The Look Of Silence is screening in Busan’s Wide Angle Documentary Showcase.
Both films are about the army-supported mass killings of so-called ‘Communists’ in Indonesia (1965-66). The first is from the viewpoint of the perpetrators and the second from the point of view of the families of victims.
“I knew that in The Look, I wanted the viewer to see what it would be like to have to build a life with the perpetrators around you. I knew that The Look would illuminate The Act, and The Act would, if I succeeded, illuminate The Look, not by being opposites but by being like a mirror,” he said.
Oppenheimer talked about the dangers of interviewing perpetrators who were still very much in power. He said that at one point during a crucial interview, “I had crew at the airport waiting to buy tickets if they didn’t get a text message from me that everything was okay.”
He worked through a Ph.D grant and one from the Arts and Humanities Council in the UK, and once they had scenes, Danish producer Signe Byrge Sorensen of Final Cut For Real saw a presentation.
“At that point we had 1,000 hours of footage and no money, no producer,” he said. Sorensen raised funds and support from around Europe including from the Danish Film Institute and NGOs.
After The Act Of Killing was screened, he said, “the film affected Indonesians and how they talk about the genocide.”
A leading news publication in the country, Temple magazine did an expose “for which they sent 60 journalists around the country, gathered 1,000 pages of killers boasting, of which they published 75 pages, showing that the stories were the same anywhere in the country, not just to me. That opened up this space in mainstream media. In one fell swoop this ended the silence in the media.”
Oppenheimer says he never imagined the impact of his two documentaries while shooting them because “first of all we couldn’t get anyone in the film world interested, so it never occurred to me that this film would do that.”
The way he sees documentary filmmaking, he said is, “first of all you look for themes and you look for questions, and you look for people who embody those themes and questions or come as close as possible, and help me as deeply as possible to understand them. This is why I think of myself as an explorer not a storyteller. I don’t want to be the same person at the end as I was at the start. I look for someone with whom I could be very close. In The Act Of Killing, I took that journey with Anwar, and with The Look Of Silence, I took that journey with Adi,” he said.

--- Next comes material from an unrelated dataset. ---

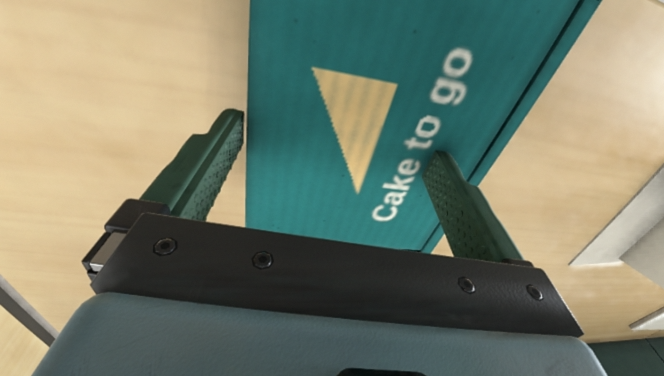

“Anwar, he was vain like his other perpetrator friends, but I could sense his pain. He was participating not to boast but because someone was finally listening to his pain. If even the “heroes” knew that this heroism [for having killed “Communists”] was a lie, then I could do what the survivors and the international community had entrusted me to do, which was the expose the lie,” he said, adding he suffered an emotionally painful journey plagued with nightmares and at least one bout of panic while shooting the film.

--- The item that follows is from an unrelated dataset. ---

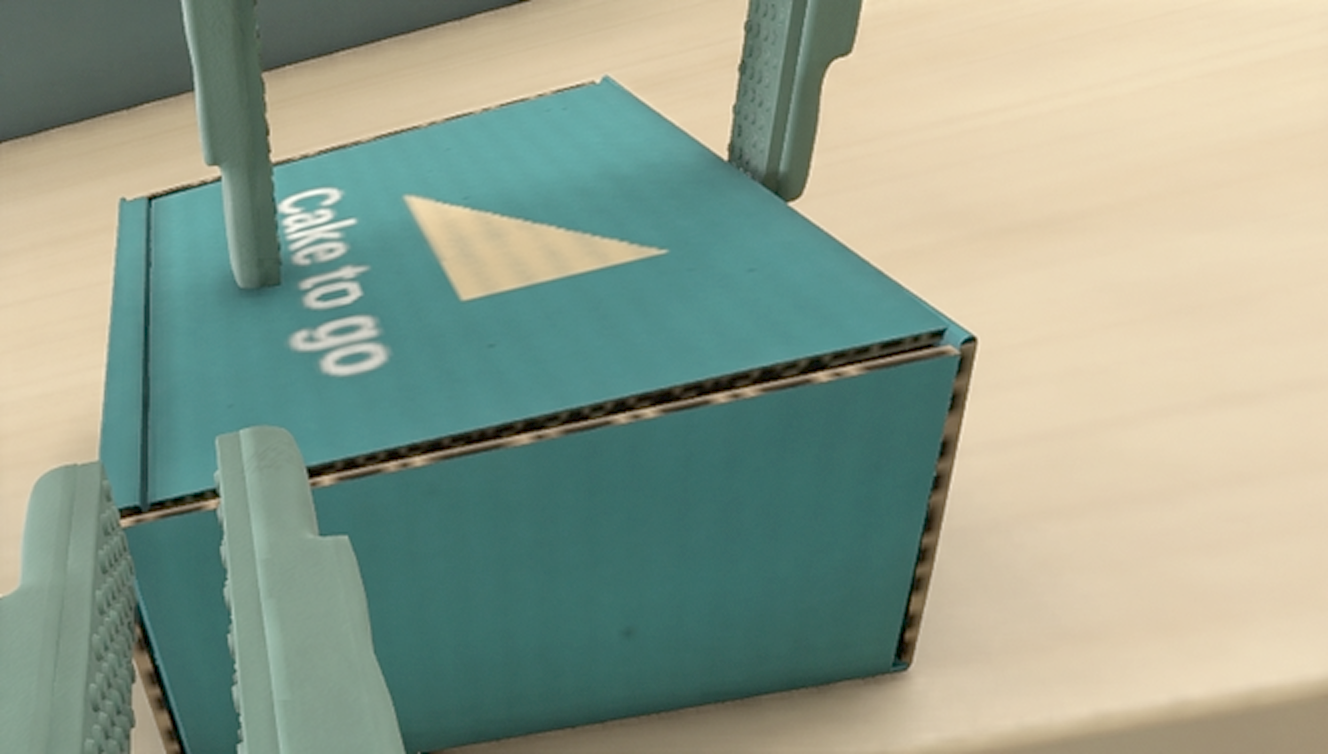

Since the screenings of The Act Of Killing, Oppenheimer said, “I received death threats, through email, Facebook and sometimes through the production company. I made sure Anwar would be safe [from retaliation]. But I think Anwar again is okay as someone who has done what Anwar has done. He took part in the national process of acknowledging that what he sees at the end of the film, what he did was wrong.”

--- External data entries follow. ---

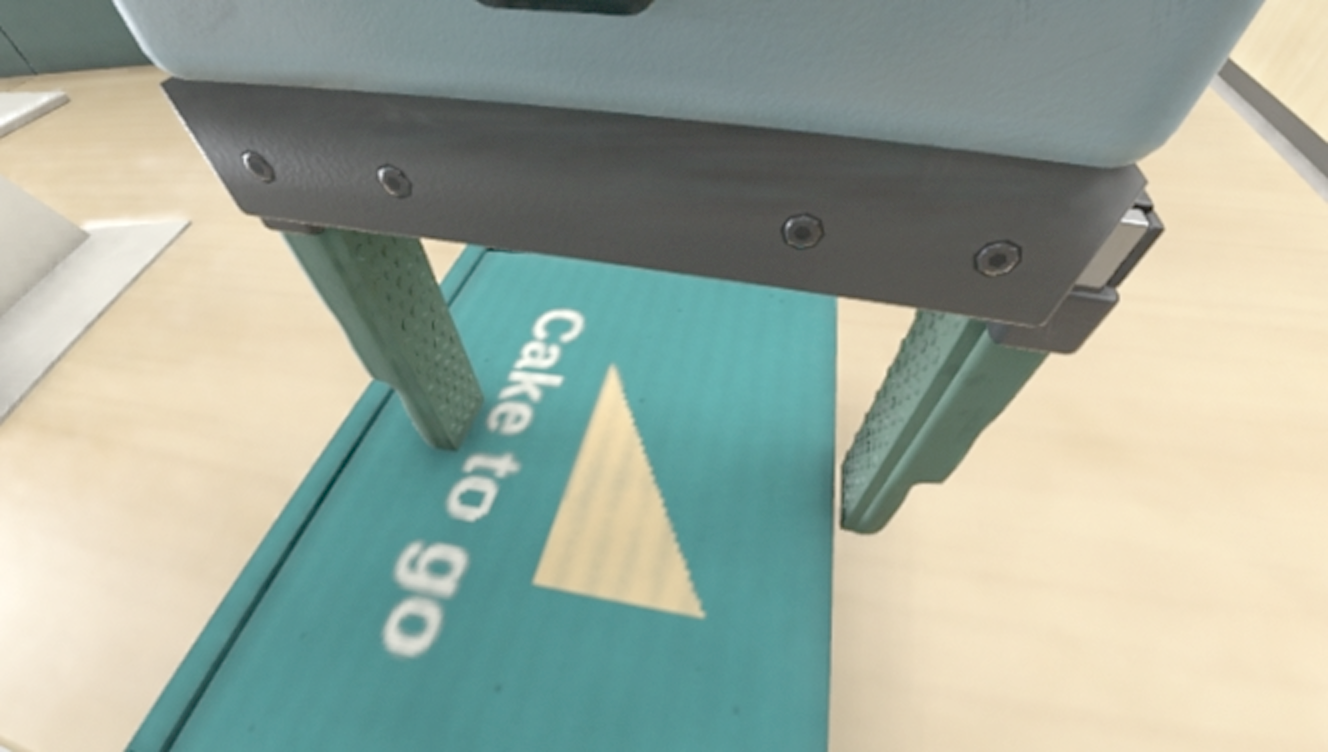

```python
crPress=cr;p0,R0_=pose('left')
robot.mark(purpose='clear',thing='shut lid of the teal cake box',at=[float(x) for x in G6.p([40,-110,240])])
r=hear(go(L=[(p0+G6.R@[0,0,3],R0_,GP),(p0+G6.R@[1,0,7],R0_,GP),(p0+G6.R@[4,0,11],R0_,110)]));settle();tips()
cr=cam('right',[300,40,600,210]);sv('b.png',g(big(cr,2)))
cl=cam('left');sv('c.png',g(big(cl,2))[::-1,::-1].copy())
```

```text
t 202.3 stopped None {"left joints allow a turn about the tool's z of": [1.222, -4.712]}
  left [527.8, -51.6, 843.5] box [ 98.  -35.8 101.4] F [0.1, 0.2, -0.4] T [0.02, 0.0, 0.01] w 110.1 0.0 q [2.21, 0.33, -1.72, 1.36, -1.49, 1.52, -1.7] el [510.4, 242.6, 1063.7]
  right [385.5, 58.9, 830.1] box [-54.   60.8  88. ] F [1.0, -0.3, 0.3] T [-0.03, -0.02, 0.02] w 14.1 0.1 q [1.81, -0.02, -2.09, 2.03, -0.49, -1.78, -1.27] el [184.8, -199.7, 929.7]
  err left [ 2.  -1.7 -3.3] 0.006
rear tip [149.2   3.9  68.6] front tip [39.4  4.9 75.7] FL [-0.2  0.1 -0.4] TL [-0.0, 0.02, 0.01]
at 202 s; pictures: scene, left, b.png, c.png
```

The director said he was changed in the process of working with Anwar and Adi, who watched footage from The Act and initiated the second documentary in a way by telling Oppenheimer he wanted to meet with the perpetrators of the killings that also took his brother’s life in a most brutal way.
“Adi said, ‘If they meet me, they can know I’m human, a brother, then they will feel sorry and I can separate them [from the crime]. We can live side by side no longer as perpetrator and victim but as human beings.’ While I knew he would fail, I felt it shined a light on what reconciliation could be,” he said, adding it was unprecedented as far as he knew that a survivor would meet with the perpetrators of genocide while the perpetrator is still in power.
“I knew there would be incredible tension in these visits and that Adi would have the composure to get us through those meetings,” he said.
“I’ve become more forgiving. If someone is willing to say this was wrong, I can forgive them. I’m not willing to say you’ve done something bad, therefore you are bad. It’s helped me to confront something I was afraid of. You are willing to enter a greater state of humanness,” he said.
Of The Act Of Killing the director said, “You should seek out the two-hour-40-minute version, which is what showed in most festivals, but not Berlin and Toronto where at two hours we were trying to get buyers interested.”
“I really look forward to the first festival that will play the two films back-to-back,” he added.